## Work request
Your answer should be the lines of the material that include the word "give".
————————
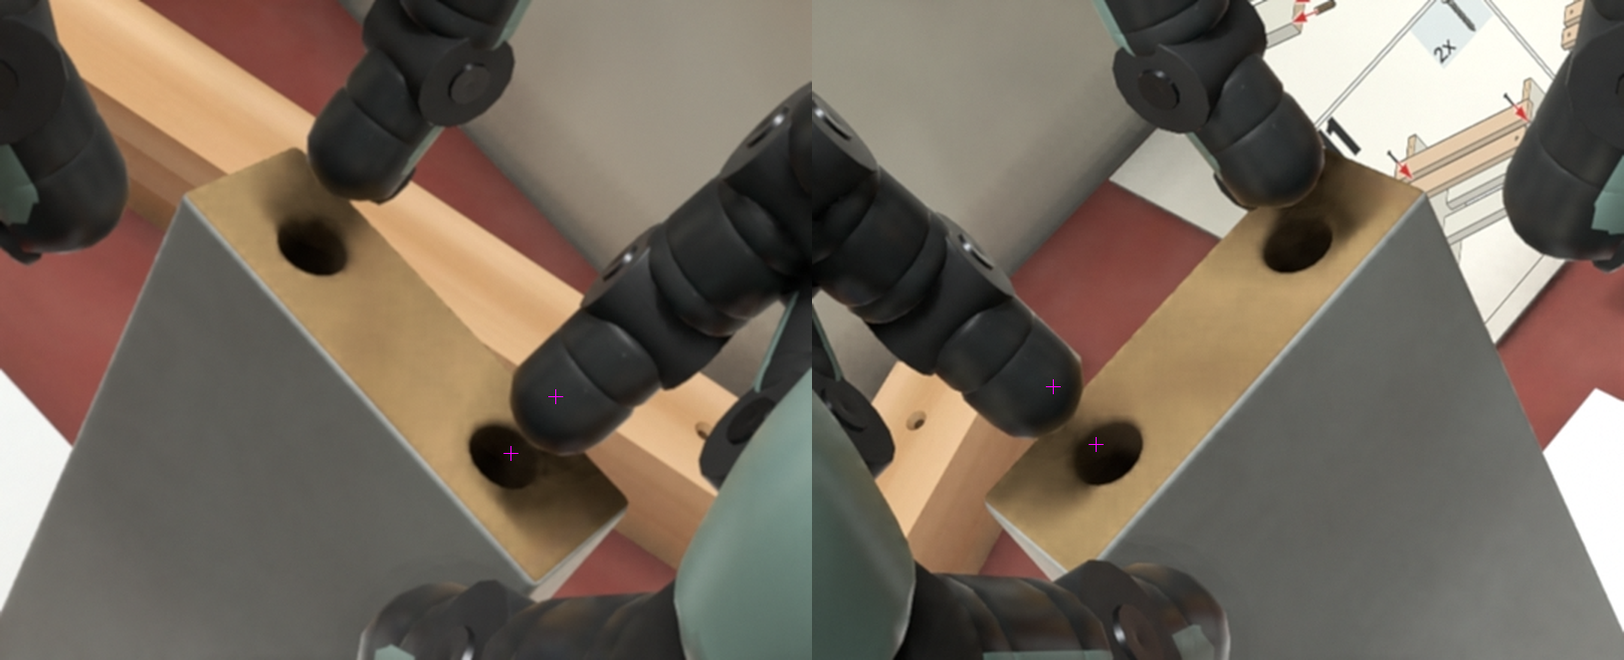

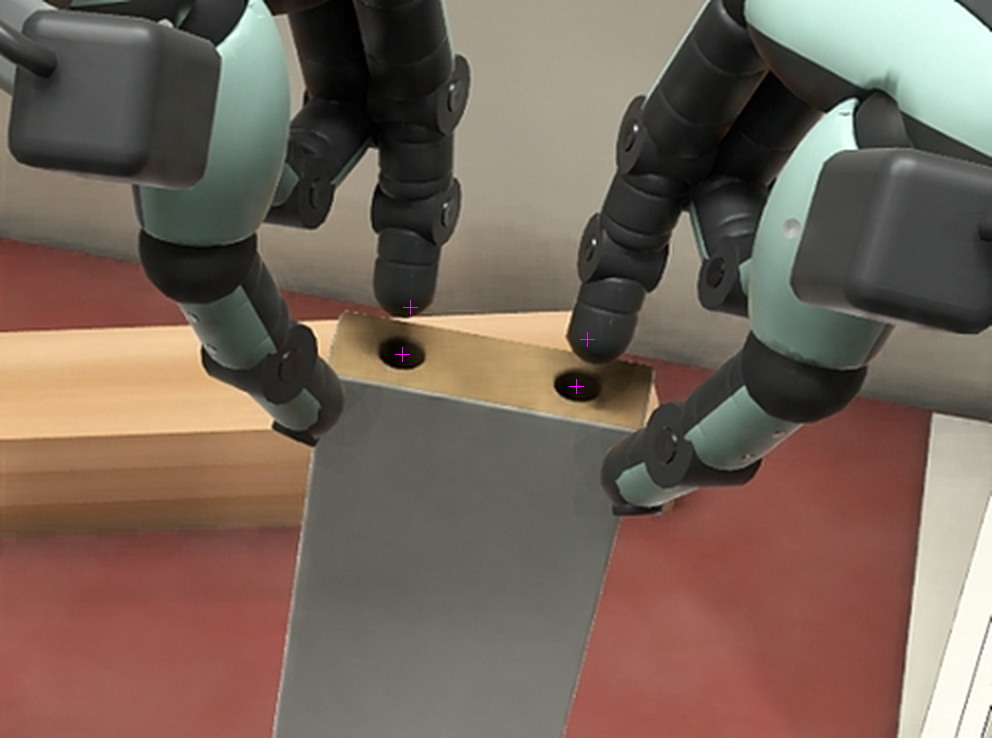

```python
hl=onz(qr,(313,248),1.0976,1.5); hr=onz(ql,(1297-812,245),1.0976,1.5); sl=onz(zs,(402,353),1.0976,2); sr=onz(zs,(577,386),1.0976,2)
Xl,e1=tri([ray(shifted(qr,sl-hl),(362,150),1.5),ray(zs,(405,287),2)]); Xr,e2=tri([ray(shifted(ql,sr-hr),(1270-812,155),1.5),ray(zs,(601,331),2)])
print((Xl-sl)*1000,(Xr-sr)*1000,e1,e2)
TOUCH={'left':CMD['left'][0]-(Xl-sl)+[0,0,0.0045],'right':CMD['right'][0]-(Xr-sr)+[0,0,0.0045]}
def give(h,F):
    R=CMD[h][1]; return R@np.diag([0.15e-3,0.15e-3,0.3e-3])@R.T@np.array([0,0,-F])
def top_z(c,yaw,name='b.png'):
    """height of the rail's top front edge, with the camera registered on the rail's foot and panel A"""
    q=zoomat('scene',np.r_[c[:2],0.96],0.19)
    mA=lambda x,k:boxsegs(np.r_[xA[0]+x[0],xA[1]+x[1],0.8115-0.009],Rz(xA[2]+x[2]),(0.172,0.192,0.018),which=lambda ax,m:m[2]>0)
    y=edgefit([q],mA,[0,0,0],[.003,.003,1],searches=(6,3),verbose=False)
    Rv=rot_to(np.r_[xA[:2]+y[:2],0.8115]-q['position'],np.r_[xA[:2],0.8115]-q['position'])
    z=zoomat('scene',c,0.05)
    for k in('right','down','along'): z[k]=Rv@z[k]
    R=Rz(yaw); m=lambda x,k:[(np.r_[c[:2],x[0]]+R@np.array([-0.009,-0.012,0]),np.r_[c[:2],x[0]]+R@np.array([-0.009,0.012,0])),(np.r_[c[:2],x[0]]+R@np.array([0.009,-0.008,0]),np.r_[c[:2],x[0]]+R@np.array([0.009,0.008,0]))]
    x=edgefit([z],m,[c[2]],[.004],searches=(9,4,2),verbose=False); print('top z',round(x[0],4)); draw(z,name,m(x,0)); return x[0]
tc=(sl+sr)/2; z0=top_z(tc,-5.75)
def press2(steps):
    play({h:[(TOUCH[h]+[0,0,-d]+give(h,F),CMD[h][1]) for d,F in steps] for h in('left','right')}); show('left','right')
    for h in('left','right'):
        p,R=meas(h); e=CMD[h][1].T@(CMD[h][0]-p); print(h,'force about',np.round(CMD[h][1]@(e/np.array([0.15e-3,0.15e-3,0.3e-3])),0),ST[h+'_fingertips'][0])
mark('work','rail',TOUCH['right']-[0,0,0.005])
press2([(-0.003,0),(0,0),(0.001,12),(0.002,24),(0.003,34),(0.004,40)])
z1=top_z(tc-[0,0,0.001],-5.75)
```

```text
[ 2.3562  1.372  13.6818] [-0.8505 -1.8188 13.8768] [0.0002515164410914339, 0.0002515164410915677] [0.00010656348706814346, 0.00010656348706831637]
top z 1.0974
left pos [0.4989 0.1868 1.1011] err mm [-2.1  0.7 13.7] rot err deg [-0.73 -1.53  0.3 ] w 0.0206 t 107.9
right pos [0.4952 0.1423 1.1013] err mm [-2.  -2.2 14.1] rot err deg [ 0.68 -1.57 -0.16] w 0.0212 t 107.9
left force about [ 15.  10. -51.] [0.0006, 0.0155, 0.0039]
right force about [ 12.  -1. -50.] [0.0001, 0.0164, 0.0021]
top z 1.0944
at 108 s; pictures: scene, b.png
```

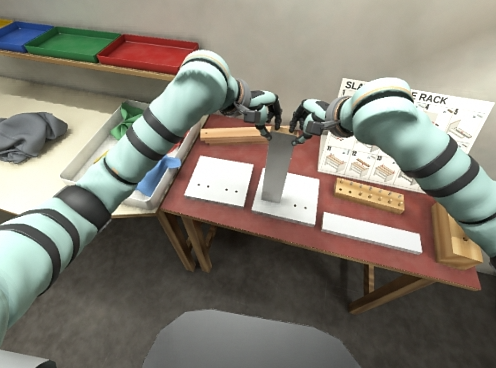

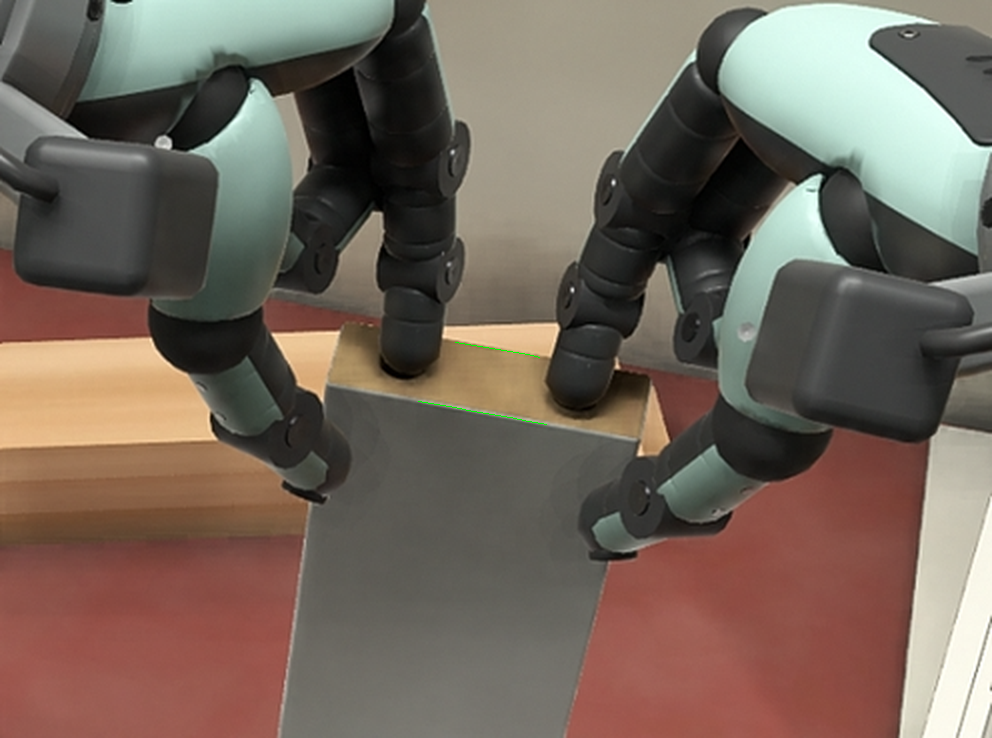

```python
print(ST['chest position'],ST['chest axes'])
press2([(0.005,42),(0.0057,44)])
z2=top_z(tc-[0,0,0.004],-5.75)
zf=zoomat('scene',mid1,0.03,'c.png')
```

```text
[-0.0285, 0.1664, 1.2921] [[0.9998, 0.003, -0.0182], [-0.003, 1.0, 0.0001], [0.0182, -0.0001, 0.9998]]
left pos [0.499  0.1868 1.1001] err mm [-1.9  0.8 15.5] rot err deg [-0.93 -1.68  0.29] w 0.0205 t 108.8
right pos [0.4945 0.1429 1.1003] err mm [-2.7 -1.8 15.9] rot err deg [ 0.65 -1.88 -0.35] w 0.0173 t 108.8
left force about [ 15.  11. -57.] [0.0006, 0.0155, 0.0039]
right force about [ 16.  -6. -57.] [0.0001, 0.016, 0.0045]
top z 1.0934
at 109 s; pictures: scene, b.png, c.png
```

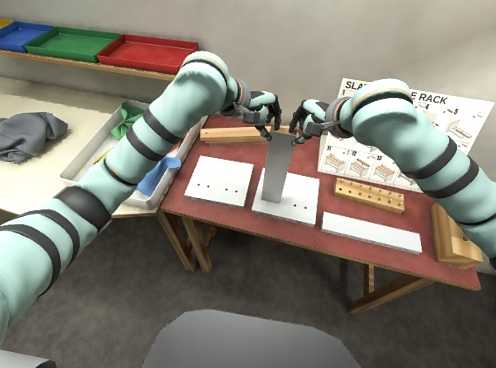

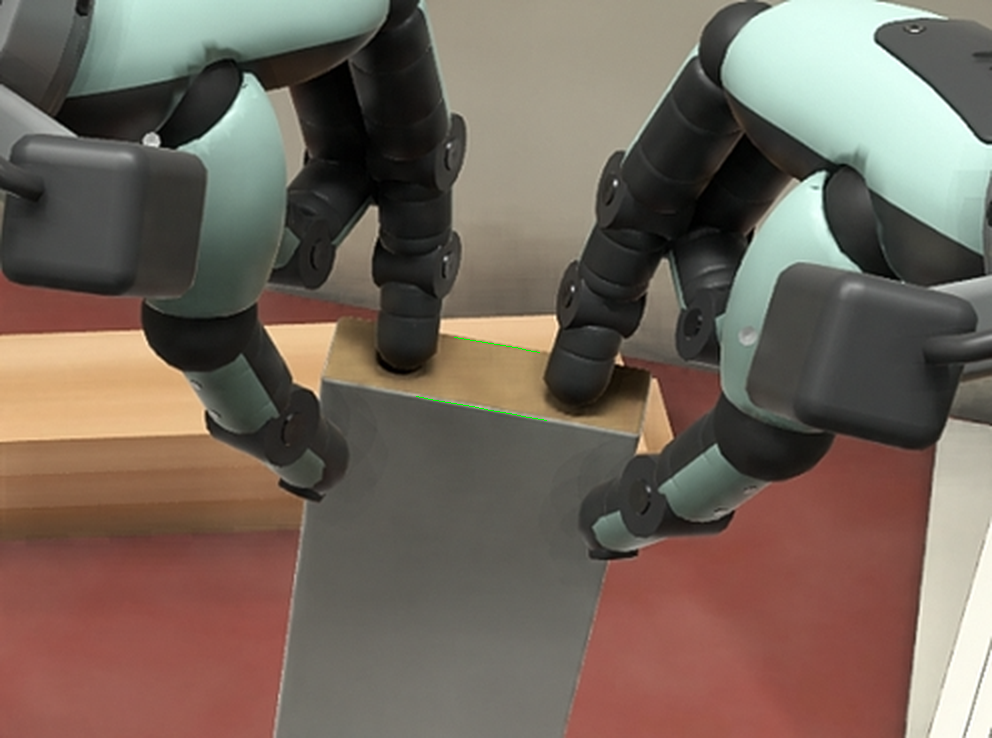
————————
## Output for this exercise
def give(h,F):
    play({h:[(TOUCH[h]+[0,0,-d]+give(h,F),CMD[h][1]) for d,F in steps] for h in('left','right')}); show('left','right')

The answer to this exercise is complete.